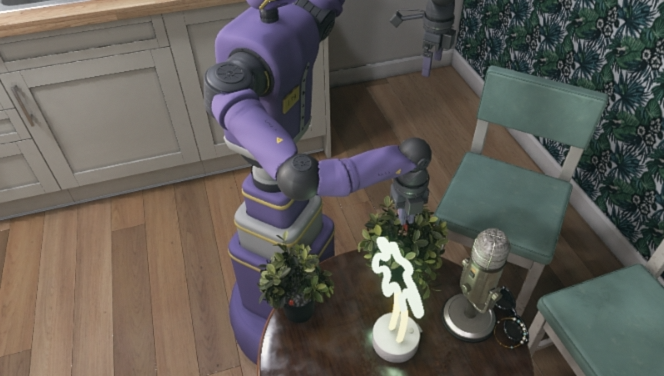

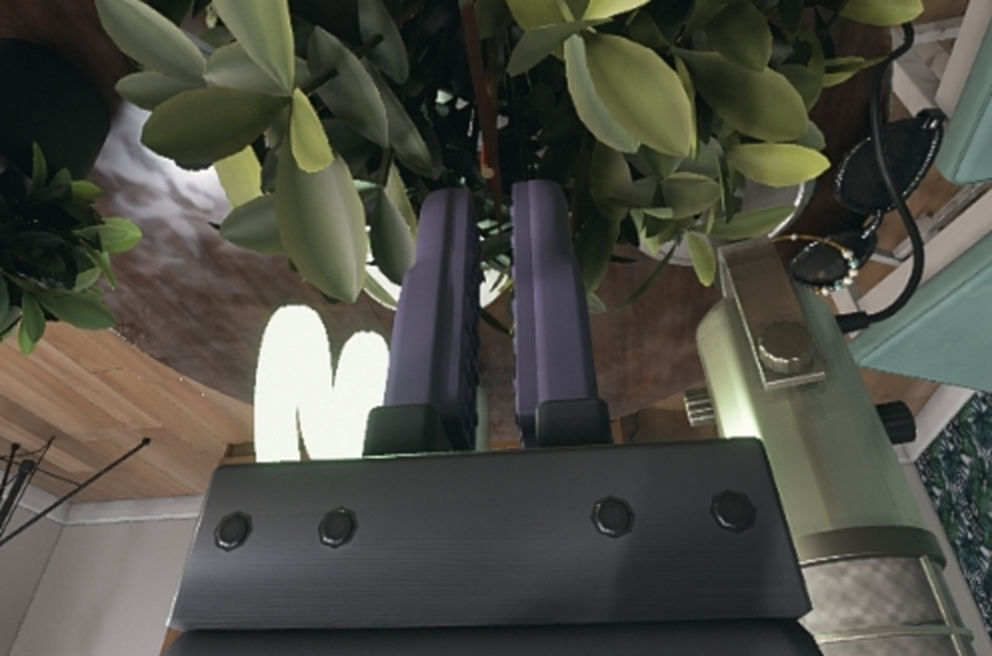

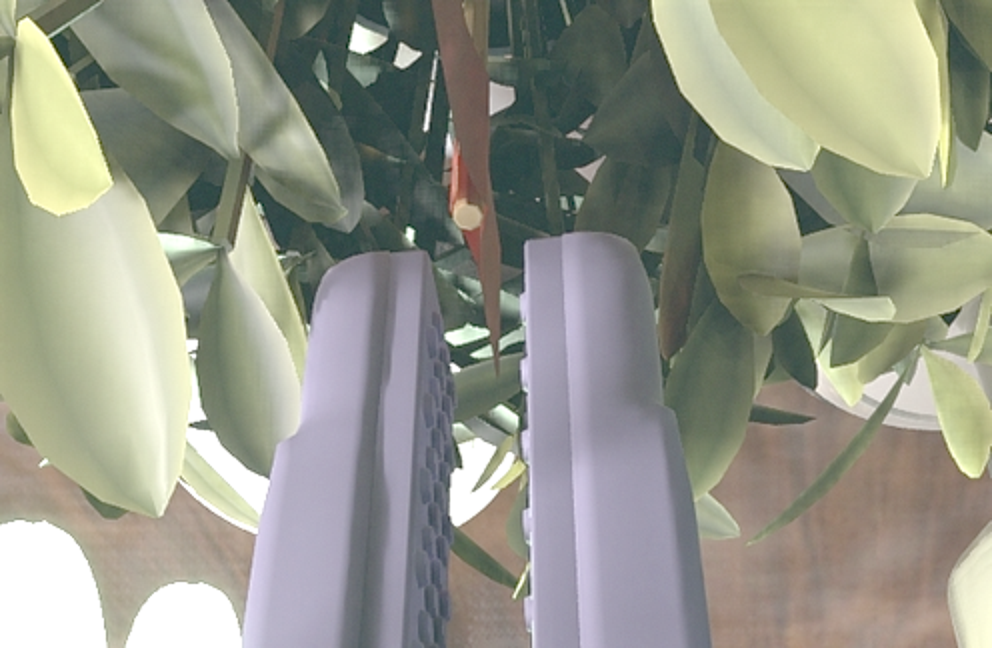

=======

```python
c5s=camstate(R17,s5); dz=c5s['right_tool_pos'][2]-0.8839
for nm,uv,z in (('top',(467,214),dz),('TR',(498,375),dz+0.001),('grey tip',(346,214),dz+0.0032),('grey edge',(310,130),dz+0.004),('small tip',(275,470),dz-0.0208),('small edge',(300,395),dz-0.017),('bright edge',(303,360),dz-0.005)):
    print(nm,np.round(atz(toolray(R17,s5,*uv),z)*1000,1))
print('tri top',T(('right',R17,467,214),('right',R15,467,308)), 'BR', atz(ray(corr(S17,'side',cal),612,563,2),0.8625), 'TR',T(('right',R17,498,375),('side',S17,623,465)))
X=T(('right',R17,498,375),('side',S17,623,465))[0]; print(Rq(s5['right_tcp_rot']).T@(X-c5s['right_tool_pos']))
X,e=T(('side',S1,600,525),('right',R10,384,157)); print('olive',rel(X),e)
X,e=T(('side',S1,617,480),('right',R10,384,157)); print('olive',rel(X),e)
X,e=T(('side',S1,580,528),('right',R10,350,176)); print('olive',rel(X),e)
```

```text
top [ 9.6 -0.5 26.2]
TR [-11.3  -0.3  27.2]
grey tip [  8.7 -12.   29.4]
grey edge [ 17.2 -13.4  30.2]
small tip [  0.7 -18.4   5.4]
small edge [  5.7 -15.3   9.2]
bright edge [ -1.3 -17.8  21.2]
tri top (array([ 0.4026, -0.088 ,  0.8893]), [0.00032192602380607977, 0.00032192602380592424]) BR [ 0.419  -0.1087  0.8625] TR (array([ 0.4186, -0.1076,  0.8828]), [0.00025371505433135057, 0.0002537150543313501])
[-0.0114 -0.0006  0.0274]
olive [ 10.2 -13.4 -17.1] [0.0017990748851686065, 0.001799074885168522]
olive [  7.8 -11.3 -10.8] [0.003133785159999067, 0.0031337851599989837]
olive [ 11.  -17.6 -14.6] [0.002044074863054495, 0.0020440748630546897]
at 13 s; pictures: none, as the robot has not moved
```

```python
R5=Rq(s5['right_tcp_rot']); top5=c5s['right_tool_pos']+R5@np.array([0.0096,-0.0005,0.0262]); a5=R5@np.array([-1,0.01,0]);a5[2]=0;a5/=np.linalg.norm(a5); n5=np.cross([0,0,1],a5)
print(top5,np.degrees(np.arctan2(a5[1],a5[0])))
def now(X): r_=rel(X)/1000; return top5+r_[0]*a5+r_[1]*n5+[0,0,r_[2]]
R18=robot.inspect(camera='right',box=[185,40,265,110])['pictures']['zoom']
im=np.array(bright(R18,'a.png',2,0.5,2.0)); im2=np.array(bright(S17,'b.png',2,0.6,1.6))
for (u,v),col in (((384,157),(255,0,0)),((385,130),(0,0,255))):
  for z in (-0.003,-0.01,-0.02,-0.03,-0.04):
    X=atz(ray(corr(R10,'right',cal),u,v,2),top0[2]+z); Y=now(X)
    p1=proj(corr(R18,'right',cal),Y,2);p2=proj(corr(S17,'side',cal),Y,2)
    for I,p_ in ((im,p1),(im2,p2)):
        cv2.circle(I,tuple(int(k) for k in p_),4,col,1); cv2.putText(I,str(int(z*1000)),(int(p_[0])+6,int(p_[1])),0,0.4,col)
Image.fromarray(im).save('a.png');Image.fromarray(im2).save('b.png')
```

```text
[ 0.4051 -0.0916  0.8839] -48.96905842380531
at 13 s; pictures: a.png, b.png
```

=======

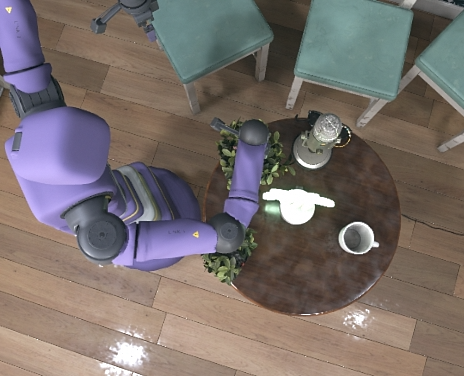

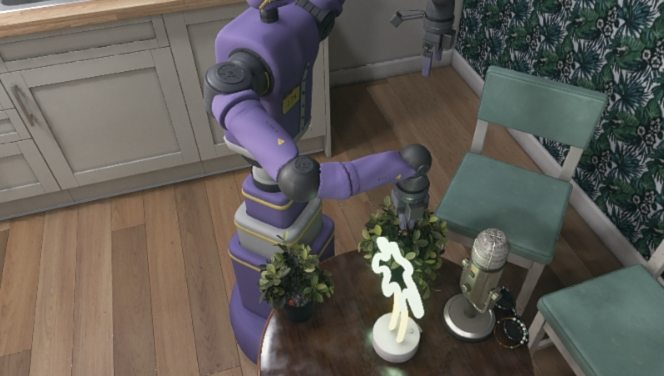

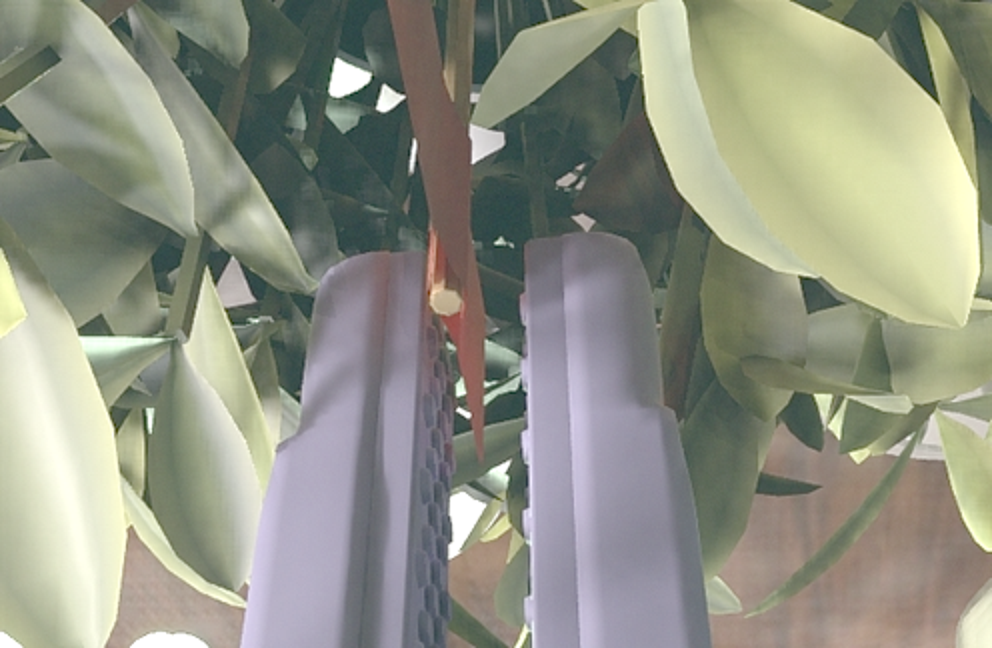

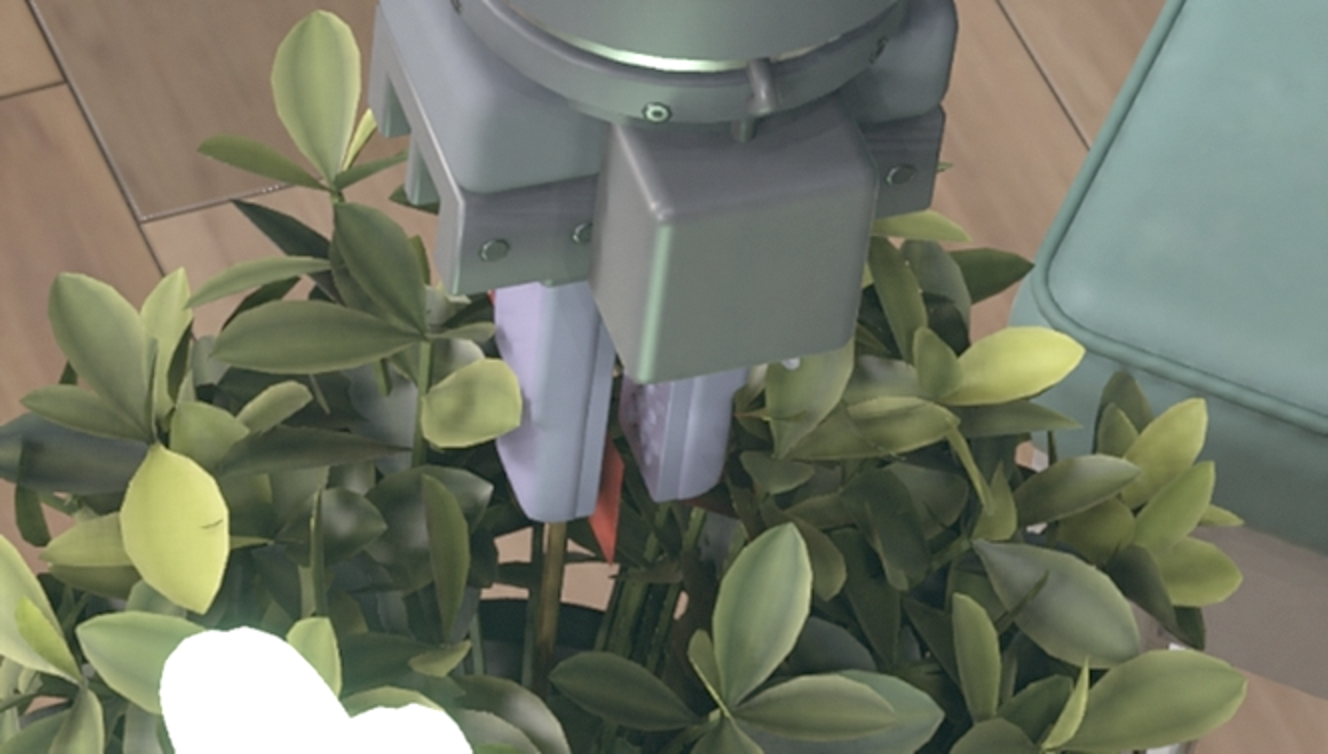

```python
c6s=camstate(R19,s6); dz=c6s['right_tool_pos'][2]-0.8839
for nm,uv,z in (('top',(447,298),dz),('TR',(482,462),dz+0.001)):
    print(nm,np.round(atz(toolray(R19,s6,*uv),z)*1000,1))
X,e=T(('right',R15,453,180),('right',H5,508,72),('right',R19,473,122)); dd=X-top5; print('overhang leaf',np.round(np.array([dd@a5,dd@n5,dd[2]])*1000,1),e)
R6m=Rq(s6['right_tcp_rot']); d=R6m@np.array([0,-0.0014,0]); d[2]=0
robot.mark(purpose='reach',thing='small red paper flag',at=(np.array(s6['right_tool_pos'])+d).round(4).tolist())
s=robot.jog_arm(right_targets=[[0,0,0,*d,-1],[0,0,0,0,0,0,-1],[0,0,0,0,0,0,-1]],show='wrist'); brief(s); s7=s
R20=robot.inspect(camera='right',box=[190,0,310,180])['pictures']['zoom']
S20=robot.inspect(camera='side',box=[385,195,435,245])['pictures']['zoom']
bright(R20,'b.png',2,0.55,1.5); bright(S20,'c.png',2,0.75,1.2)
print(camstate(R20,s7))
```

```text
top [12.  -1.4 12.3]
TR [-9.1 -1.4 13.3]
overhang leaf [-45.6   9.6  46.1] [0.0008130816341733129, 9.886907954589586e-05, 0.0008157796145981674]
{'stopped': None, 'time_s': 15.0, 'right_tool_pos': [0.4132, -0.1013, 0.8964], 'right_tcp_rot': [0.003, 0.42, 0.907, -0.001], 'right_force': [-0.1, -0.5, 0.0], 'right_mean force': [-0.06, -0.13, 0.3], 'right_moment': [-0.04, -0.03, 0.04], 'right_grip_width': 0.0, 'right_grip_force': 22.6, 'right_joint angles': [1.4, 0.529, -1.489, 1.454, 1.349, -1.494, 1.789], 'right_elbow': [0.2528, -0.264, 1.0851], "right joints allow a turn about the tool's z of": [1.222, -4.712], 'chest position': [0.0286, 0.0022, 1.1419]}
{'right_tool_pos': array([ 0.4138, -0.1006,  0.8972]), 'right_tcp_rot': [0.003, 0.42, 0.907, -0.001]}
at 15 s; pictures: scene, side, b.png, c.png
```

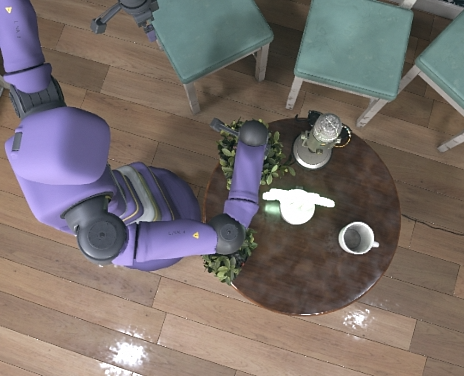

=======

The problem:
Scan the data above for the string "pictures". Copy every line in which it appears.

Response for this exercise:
at 13 s; pictures: none, as the robot has not moved
R18=robot.inspect(camera='right',box=[185,40,265,110])['pictures']['zoom']
at 13 s; pictures: a.png, b.png
R20=robot.inspect(camera='right',box=[190,0,310,180])['pictures']['zoom']
S20=robot.inspect(camera='side',box=[385,195,435,245])['pictures']['zoom']
at 15 s; pictures: scene, side, b.png, c.png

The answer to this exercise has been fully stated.